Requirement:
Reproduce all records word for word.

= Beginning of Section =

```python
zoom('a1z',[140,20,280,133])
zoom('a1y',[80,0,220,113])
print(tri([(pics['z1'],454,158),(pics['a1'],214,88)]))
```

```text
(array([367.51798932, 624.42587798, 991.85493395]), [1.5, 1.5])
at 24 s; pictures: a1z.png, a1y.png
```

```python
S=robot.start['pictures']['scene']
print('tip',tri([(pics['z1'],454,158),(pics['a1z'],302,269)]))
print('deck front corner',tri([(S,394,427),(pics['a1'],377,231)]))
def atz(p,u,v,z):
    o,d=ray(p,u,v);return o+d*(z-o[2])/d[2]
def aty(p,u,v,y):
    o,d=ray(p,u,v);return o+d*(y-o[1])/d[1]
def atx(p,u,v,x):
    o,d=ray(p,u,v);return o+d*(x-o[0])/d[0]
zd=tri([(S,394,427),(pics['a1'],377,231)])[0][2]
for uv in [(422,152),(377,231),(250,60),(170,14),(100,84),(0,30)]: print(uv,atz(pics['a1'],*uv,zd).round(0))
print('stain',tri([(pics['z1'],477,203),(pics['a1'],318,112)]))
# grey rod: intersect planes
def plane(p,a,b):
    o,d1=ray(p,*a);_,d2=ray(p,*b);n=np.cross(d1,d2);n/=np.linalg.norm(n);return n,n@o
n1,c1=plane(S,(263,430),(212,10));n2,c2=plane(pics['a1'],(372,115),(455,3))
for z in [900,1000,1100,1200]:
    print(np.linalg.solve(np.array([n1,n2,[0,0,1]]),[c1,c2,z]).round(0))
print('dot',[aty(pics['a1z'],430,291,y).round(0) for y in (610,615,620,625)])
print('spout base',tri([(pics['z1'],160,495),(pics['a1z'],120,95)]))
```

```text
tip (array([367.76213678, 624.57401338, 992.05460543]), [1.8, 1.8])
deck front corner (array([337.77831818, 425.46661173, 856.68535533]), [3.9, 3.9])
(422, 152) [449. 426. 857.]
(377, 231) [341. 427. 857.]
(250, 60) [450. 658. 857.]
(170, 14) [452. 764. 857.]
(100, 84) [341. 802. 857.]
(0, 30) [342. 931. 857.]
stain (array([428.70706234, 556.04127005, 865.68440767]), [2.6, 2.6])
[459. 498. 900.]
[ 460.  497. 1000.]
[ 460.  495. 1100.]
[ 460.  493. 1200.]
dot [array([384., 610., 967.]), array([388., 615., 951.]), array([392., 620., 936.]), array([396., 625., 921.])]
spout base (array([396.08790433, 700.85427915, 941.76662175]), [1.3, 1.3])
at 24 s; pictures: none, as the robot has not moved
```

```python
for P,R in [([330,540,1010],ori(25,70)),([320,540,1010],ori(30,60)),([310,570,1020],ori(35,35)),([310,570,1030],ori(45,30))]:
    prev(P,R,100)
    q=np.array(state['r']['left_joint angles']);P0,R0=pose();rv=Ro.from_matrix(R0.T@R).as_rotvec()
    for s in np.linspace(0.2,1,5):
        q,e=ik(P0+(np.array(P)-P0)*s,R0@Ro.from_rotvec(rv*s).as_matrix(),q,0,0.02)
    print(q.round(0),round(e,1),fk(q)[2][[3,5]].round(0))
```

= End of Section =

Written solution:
```python
zoom('a1z',[140,20,280,133])
zoom('a1y',[80,0,220,113])
print(tri([(pics['z1'],454,158),(pics['a1'],214,88)]))
```

```text
(array([367.51798932, 624.42587798, 991.85493395]), [1.5, 1.5])
at 24 s; pictures: a1z.png, a1y.png
```

```python
S=robot.start['pictures']['scene']
print('tip',tri([(pics['z1'],454,158),(pics['a1z'],302,269)]))
print('deck front corner',tri([(S,394,427),(pics['a1'],377,231)]))
def atz(p,u,v,z):
    o,d=ray(p,u,v);return o+d*(z-o[2])/d[2]
def aty(p,u,v,y):
    o,d=ray(p,u,v);return o+d*(y-o[1])/d[1]
def atx(p,u,v,x):
    o,d=ray(p,u,v);return o+d*(x-o[0])/d[0]
zd=tri([(S,394,427),(pics['a1'],377,231)])[0][2]
for uv in [(422,152),(377,231),(250,60),(170,14),(100,84),(0,30)]: print(uv,atz(pics['a1'],*uv,zd).round(0))
print('stain',tri([(pics['z1'],477,203),(pics['a1'],318,112)]))
# grey rod: intersect planes
def plane(p,a,b):
    o,d1=ray(p,*a);_,d2=ray(p,*b);n=np.cross(d1,d2);n/=np.linalg.norm(n);return n,n@o
n1,c1=plane(S,(263,430),(212,10));n2,c2=plane(pics['a1'],(372,115),(455,3))
for z in [900,1000,1100,1200]:
    print(np.linalg.solve(np.array([n1,n2,[0,0,1]]),[c1,c2,z]).round(0))
print('dot',[aty(pics['a1z'],430,291,y).round(0) for y in (610,615,620,625)])
print('spout base',tri([(pics['z1'],160,495),(pics['a1z'],120,95)]))
```

```text
tip (array([367.76213678, 624.57401338, 992.05460543]), [1.8, 1.8])
deck front corner (array([337.77831818, 425.46661173, 856.68535533]), [3.9, 3.9])
(422, 152) [449. 426. 857.]
(377, 231) [341. 427. 857.]
(250, 60) [450. 658. 857.]
(170, 14) [452. 764. 857.]
(100, 84) [341. 802. 857.]
(0, 30) [342. 931. 857.]
stain (array([428.70706234, 556.04127005, 865.68440767]), [2.6, 2.6])
[459. 498. 900.]
[ 460.  497. 1000.]
[ 460.  495. 1100.]
[ 460.  493. 1200.]
dot [array([384., 610., 967.]), array([388., 615., 951.]), array([392., 620., 936.]), array([396., 625., 921.])]
spout base (array([396.08790433, 700.85427915, 941.76662175]), [1.3, 1.3])
at 24 s; pictures: none, as the robot has not moved
```

```python
for P,R in [([330,540,1010],ori(25,70)),([320,540,1010],ori(30,60)),([310,570,1020],ori(35,35)),([310,570,1030],ori(45,30))]:
    prev(P,R,100)
    q=np.array(state['r']['left_joint angles']);P0,R0=pose();rv=Ro.from_matrix(R0.T@R).as_rotvec()
    for s in np.linspace(0.2,1,5):
        q,e=ik(P0+(np.array(P)-P0)*s,R0@Ro.from_rotvec(rv*s).as_matrix(),q,0,0.02)
    print(q.round(0),round(e,1),fk(q)[2][[3,5]].round(0))
```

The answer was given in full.